Visual Syncopation: Paintings by Robert Colescott
BY PETER SELZ
Ten years ago Robert Colescott represented the United States at the Venice Biennale. Rarely was there a solo exhibition at the American pavilion and it was even more amazing that this honor was awarded to an African American painter. The show was very well received and after it closed at the Giardini Publici it travelled to museums in this country and was seen at the Berkeley Museum in 1999.
The current exhibition is a retrospective of the last 10 years. Most of the works have not been shown before. In his painting, George Washington Carver Crossing the Delaware: Page from an American History Textbook (1975), which ridicules the kitschy and overexposed history painting by Emanuel Leutze, it is G.W. Carver, the black peanut farmer in the general’s uniform, who stands up in a boatload full of “darkies,” frolocking in their ride across the river. It was works such as this, which made Colescott into a celebrated artist, who produced expressionist paintings that were simultaneously hilarious and perturbing.
Over time, his work has become more painterly and gestural while retaining their narrative message. What we see in his late work is a weighty manipulation of pigment, the palpitating vitality of paint which is used to tell his stories—some of them about social justice or the lack thereof.

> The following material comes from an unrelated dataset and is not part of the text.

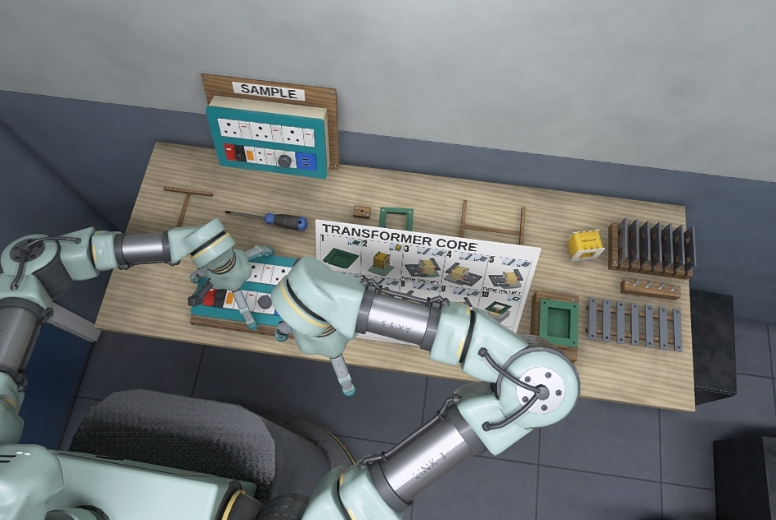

Colescott was born in Oakland and, after having studied in Paris, came to Berkeley as a student and then as a teacher, but his family’s roots are in New Orleans, the birthplace of jazz. There is a large work in the show, called Ponchartrain (1997), produced way before Hurricane Katrina, which is imbued with a visualization of jazz. It consists of four congruent panels and has two revolvers aiming at two paint buckets with SEX and RACE written on them. “Sex and race are my raw materials,” he said, “that’s why they’re in the paint pot.” But there is more. In an interview published in the catalogue of this show he also speaks of the essential ideas in his paintings: “cultural/social criticism along with personal/ individual identity” as well as “shapes, color and surfaces.” Robert Colescott’s late paintings show the world and its problems as a great carnival.